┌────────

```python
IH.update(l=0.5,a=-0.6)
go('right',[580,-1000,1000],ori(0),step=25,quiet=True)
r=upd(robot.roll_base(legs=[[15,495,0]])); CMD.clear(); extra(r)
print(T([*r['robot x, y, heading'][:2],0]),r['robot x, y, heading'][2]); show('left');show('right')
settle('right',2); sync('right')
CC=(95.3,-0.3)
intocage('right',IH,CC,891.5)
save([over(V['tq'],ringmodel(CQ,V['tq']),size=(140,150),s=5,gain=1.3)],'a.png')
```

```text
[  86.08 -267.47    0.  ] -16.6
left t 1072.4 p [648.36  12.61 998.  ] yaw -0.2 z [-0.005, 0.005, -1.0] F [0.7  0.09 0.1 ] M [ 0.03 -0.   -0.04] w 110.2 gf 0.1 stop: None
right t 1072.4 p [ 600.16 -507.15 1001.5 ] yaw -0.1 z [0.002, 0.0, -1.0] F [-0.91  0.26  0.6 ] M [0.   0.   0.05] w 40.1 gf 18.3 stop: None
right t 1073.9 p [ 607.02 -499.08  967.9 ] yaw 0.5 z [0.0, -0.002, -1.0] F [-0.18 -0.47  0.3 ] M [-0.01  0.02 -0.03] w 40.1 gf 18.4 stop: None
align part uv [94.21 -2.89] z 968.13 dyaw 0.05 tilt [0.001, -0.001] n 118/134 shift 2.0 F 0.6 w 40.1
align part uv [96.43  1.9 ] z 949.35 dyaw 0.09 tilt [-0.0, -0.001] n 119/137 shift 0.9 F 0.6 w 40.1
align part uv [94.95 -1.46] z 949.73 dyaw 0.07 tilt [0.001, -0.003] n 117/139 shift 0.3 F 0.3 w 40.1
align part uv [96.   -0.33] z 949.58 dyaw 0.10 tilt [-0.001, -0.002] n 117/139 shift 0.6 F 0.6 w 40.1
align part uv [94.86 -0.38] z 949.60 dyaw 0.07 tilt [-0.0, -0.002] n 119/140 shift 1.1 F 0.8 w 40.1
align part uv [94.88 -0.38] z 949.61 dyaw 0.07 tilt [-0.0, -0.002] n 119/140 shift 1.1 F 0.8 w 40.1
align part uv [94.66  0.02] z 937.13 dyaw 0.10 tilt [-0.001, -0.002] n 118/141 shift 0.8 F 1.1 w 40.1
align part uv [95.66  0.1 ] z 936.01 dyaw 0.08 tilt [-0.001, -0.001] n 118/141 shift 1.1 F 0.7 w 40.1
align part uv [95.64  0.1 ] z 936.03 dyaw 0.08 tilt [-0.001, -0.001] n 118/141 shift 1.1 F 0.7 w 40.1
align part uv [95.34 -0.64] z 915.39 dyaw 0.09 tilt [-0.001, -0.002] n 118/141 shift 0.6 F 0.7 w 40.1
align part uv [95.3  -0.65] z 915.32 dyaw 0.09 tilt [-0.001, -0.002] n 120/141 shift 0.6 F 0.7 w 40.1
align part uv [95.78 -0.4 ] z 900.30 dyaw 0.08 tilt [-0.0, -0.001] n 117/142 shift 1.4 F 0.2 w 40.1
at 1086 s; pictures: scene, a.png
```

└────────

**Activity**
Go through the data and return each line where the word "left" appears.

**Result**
print(T([*r['robot x, y, heading'][:2],0]),r['robot x, y, heading'][2]); show('left');show('right')
left t 1072.4 p [648.36  12.61 998.  ] yaw -0.2 z [-0.005, 0.005, -1.0] F [0.7  0.09 0.1 ] M [ 0.03 -0.   -0.04] w 110.2 gf 0.1 stop: None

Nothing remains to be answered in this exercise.